The function calls itself recursively by using self(self)(next, y_xs...).

此提案希望添加 Y Combinator 到标准库，阅读后，它看起来与我在这里做的非常相似。

I've recently come across this proposal that wants to add a Y Combinator to the Standard Library, and after reading it, it seems extremely similar to what I am doing here.

不幸的是， Y Combinator仍然没有点击我 - 我缺少的东西，我不能可视化如何推广我对任何函数的 self 参数做了，避免 step 样板。

Unfortunately, the concept of the Y Combinator still doesn't "click" for me - I am missing something and I cannot visualize how to generalize what I did with the self parameter for any function, avoiding the step boilerplate.

我读过这个优秀的StackOverflow答案，但它仍然没有点击我。

I've read this excellent StackOverflow answer regarding the matter, but it still didn't "click" for me.

（从该答案）递归因子定义如下：

fact =
  (recurs) =>
    (x) =>
      x == 0 ? 1 : x * recurs(x - 1);

recurs 参数似乎有相同的角色作为我的 self 参数。我不明白是如何调用而不是再次将重复插入自身。

The recurs parameter seems to have the same role as my self parameter. What I do not understand is how recurs is called without passing recurs into itself again.

我必须像这样调用 self ： self（self）（params ...）。

I have to call self like this: self(self)(params...).

recurs ，但是被称为 recurs（params ...） code>。

recurs, however, is called like recurs(params...).

尝试调用 self（params ...）会导致编译器错误me self 只需要一个参数（ auto self lambda参数） 。

Attempting to call self(params...) results in a compiler error informing me that self requires only a single parameter (which is the auto self lambda parameter).

我在这里缺少什么？我如何重写我的 fold_l_impl lambda这样一种方式，它的递归可以通过使用Y Combinator一般化？

What am I missing here?
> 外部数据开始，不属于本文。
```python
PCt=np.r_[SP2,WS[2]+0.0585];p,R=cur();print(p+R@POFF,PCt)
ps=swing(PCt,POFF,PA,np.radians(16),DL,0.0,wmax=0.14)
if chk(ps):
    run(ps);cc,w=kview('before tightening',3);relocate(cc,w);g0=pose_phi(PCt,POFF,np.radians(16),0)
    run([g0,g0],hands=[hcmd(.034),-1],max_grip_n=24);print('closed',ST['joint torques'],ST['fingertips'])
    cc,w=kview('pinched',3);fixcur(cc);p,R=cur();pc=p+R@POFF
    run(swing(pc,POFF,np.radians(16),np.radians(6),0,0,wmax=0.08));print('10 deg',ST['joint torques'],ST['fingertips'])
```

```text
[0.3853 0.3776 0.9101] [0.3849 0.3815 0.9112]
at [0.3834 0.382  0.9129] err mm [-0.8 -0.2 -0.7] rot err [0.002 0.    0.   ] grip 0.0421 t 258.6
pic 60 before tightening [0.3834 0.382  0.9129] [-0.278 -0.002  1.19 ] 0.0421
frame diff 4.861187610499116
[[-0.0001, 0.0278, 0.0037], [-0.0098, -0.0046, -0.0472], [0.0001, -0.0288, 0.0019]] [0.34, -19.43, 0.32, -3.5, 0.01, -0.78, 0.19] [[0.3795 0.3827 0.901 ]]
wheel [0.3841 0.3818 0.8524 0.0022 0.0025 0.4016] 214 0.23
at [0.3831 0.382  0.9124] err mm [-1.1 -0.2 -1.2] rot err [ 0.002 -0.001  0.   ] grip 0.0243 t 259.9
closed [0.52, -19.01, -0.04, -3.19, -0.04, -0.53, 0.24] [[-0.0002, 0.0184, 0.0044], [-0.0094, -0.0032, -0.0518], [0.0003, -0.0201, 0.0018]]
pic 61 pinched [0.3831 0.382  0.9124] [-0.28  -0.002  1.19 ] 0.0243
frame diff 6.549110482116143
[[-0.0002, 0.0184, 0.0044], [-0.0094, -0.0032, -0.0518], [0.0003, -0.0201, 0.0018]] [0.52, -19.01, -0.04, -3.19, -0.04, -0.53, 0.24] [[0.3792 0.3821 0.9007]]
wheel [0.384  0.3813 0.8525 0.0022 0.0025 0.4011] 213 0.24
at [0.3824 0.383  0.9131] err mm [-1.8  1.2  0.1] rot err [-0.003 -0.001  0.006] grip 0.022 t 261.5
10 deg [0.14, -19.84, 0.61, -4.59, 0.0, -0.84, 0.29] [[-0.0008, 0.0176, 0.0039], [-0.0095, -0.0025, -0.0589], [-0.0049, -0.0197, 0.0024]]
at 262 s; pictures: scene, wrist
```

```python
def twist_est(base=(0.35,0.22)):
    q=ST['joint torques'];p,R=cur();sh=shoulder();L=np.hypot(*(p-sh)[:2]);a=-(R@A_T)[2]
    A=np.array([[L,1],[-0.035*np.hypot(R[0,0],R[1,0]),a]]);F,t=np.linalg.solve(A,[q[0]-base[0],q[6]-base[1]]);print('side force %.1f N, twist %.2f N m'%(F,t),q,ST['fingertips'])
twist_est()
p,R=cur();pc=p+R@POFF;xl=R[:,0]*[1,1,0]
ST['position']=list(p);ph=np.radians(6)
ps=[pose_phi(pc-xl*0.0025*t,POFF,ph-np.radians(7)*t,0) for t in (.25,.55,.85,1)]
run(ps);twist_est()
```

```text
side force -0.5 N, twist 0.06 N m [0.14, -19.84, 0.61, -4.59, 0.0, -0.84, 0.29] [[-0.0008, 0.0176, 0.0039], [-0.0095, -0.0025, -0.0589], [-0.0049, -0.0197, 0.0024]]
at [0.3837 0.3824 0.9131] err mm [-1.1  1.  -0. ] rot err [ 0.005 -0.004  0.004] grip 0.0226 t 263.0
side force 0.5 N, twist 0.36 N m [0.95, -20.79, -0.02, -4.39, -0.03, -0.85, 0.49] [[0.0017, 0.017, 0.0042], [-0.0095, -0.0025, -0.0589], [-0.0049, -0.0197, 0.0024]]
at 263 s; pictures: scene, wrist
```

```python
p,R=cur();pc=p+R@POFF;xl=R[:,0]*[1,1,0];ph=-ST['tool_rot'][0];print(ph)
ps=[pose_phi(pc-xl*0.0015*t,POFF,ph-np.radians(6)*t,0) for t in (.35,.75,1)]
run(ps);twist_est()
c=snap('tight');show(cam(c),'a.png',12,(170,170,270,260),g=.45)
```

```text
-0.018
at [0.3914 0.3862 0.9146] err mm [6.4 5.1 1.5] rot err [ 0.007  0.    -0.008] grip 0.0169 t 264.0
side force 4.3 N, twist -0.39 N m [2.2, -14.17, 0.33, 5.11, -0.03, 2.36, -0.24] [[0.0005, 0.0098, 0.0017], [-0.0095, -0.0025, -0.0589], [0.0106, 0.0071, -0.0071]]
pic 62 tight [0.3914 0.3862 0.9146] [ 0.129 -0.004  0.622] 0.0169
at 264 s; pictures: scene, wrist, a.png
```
How could I rewrite my fold_l_impl lambda in such a way that its recursion could be generalized through the use of a Y Combinator?

推荐答案

这里是ay组合，其中lambda传递的递归，不需要传递递归：

Here is a y combinate where the lambda is passed a recurs that doesn't need to be passed recurs:

template<class F>
struct y_combinate_t {
  F f;
  template<class...Args>
  decltype(auto) operator()(Args&&...args)const {
    return f(*this, std::forward<Args>(args)...);
  }
};
template<class F>
y_combinate_t<std::decay_t<F>> y_combinate( F&& f ) {
  return {std::forward<F>(f)};
};

那么你可以：

  return y_combinate(step)(acc, xs...);

并更改

                   return self(self)(next, y_xs...);

到

                   return self(next, y_xs...);

这里的技巧是我使用非lambda函数对象，它可以访问自己的 this ，它传递给 f 作为其第一个参数。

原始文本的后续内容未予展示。